In November, David Voda - Olomouc poet, literary and art reviewer, essayist, editor and head of Olomouc's Rub Gallery - will come to the Telegraph to read. He has written about its dramaturgy: Rub Gallery is an Olomouc art gallery featuring international artists and artistic legacies of the nineteenth, twentieth and twenty-first centuries. The gallery's mission is to collect, exhibit and sell classical modern, avant-garde, post-war and contemporary art
and design, e.g. forgotten c. and k. heroes, the Zlín avant-garde during World War II or anthroposophical art revolutionaries.
David Voda also publishes in magazines such as Listy, A2, Ateliér, etc. He is also a publisher. As a poet, he introduced himself to the general public in 2010 with his collection Snows and Others (Fra, Prague 2010), which was nominated for the Magnesia Litera Award in the category of discovery of the year. In the Telegraph he will read from his latest collection, Automat na plyšáky (Fra, Prague 2021).
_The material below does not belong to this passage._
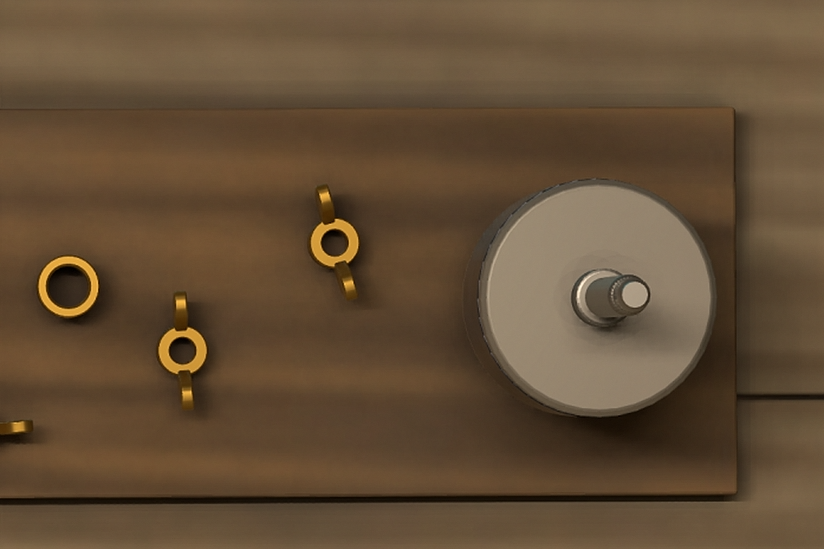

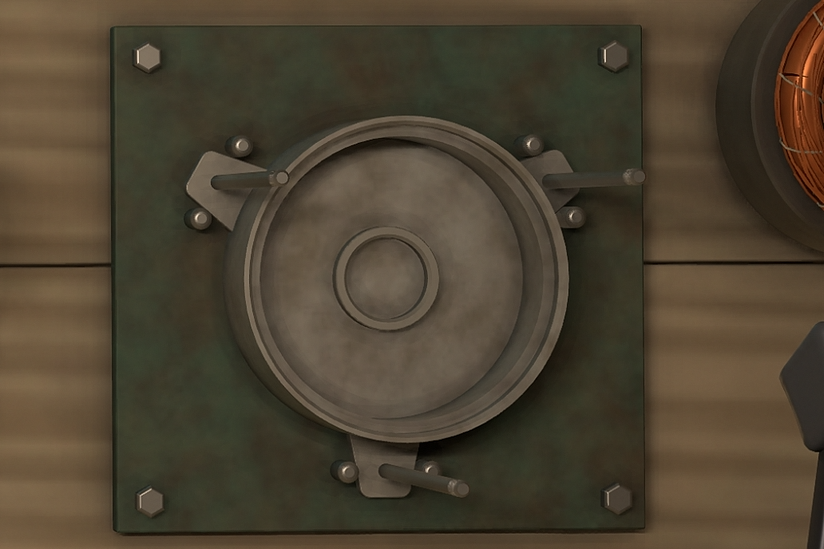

Lubomír Tichý has written about the collection:
"Vod's language has infiltrated everything that is both extremely unbearable and very fascinating; I imagine the author drawing on letsplay videos of 14-year-old boys, on the lyrics of Czech rappers with their spasmodic similes, on the lascivious speeches of the presenter of Radio Fajn. However, all of this is used in very unusual figures and tropes, combining hackneyed phrases with original metaphors. And with this subversive language, the subject speaks to his love; the result is a raw, poignant and rough love poetry, but one that - in a post-digital world - is a thousand times more authentic than any other. Voda's lyrics make us think about the degree of stereotypes, kitsch and clichés we can bear, what we perceive as a beautiful turn of phrase and what we perceive as a terrible sentence. Reading it, I then find myself staring for several minutes at the line "When I'm down, I glue a herbarium of your seaweed" and wondering whether I consider it utter ugliness or the most beautiful declaration of love."
Presented by Klara Machů and moderated by Klára Machů.
Programme subject to change.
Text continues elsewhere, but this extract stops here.